In this study, we wished to explore the relationship between the axial ligand, the molecular geometry and the spin-crossover properties of dpa-based tricobalt EMACs. We will approach these questions in succession, and first examine the role of the axial ligand on the molecular geometry. Based on the data presented here and found in the literature, there does not appear to be a correlation between the nature of the axial ligand and the molecular geometry for the chlorido, bromido and iodido adducts, which, at room temperature, range from rigorously symmetric to quite unsymmetric, depending on the solvent of crystallization. Concerning the fluorido adduct, so far only one example is known. In 1·2CH₂Cl₂, the difference in Co–Co distances, Δ_Co–Co, is less than 0.05 Å, and this complex is therefore considered “symmetric”, or more precisely “quasi-symmetric”, as Δ_Co–Co, while small, is nonzero.

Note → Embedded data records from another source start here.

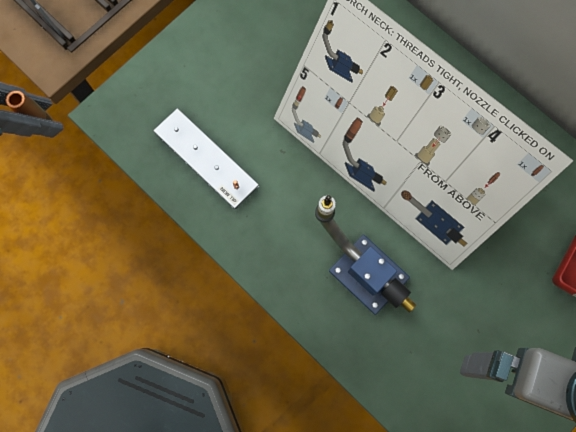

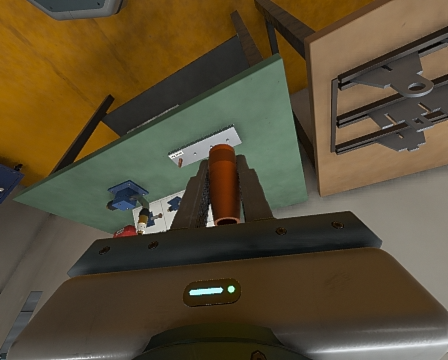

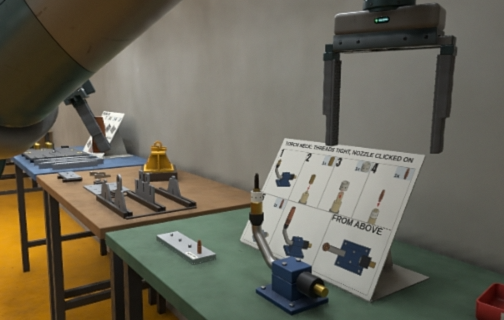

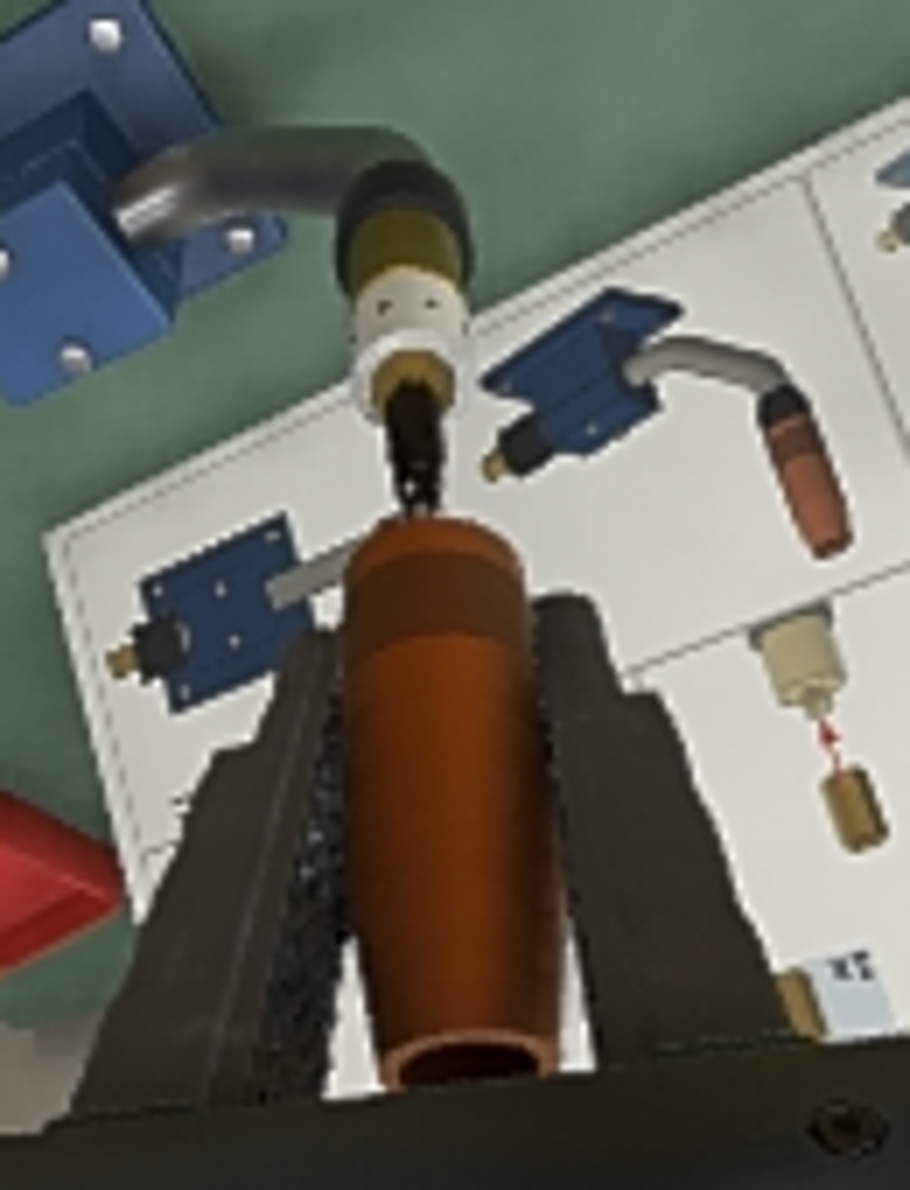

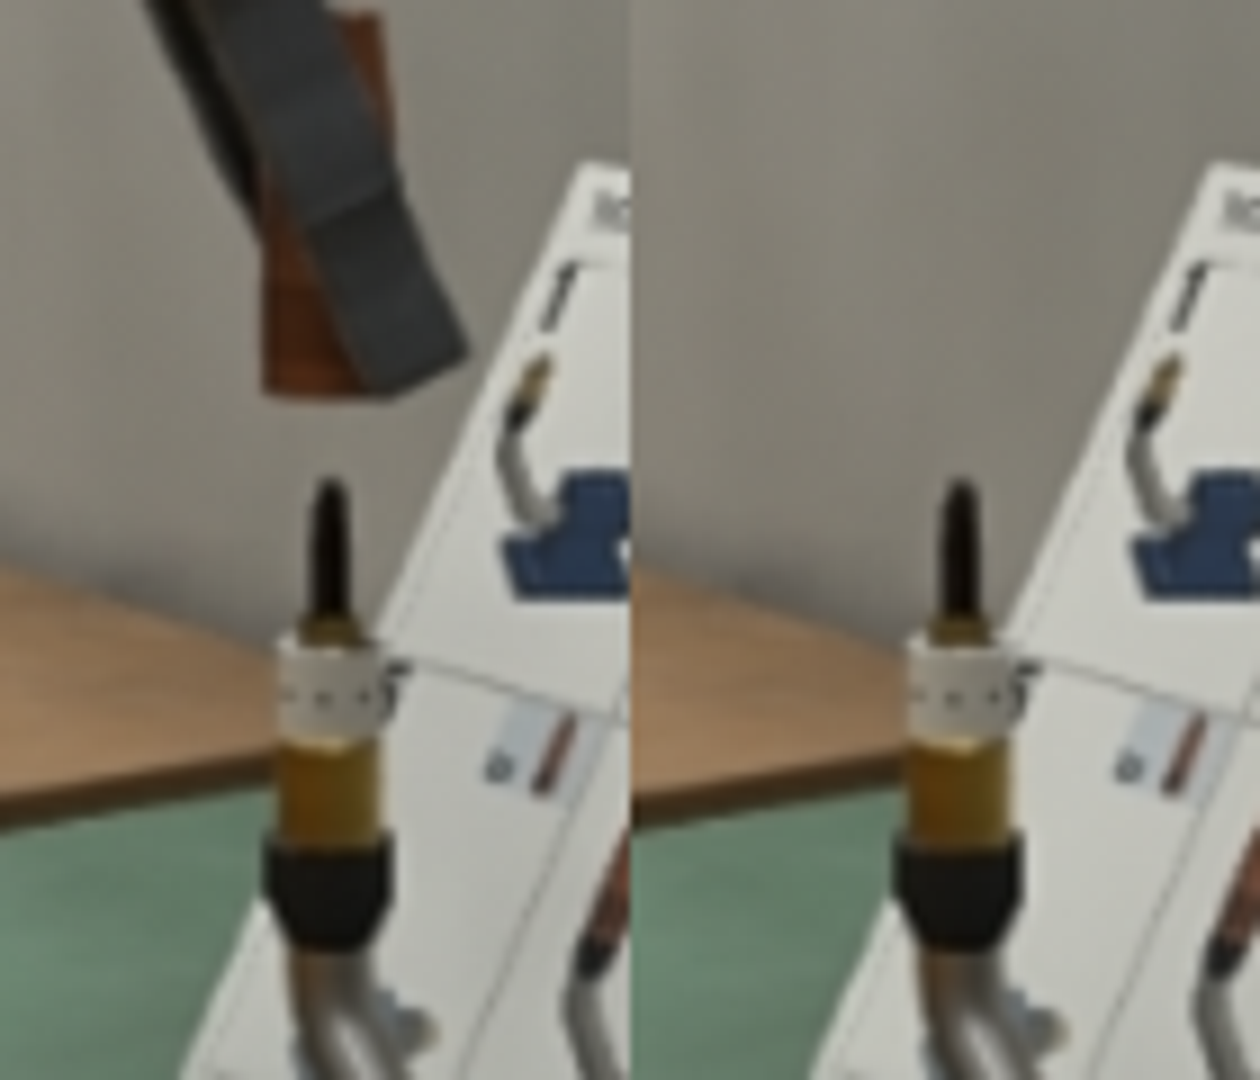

These results, taken together, are consistent with the observation that the geometry of complexes with weaker axial ligands is sensitive to crystal packing, while the presence of relatively strong field axial ligands favours symmetric or quasi-symmetric structures. Specifically, the symmetry in [Co₃(dpa)₄(CN)₂]·CH₂Cl₂ is crystallographically enforced, while all the known –NCS⁻ and N(CN)₂⁻ adducts have similar Co–Co distances, with the largest variation being 0.014 Å.⁹ An alternative hypothesis concerning the fluorido adduct is that the low polarizability of this anion does not lend itself to significant interactions with other moieties that can distort the {Co₃} core. Undoubtedly, further examples of tricobalt complexes with axial fluorido ligands should be sought in an effort to clarify this observation.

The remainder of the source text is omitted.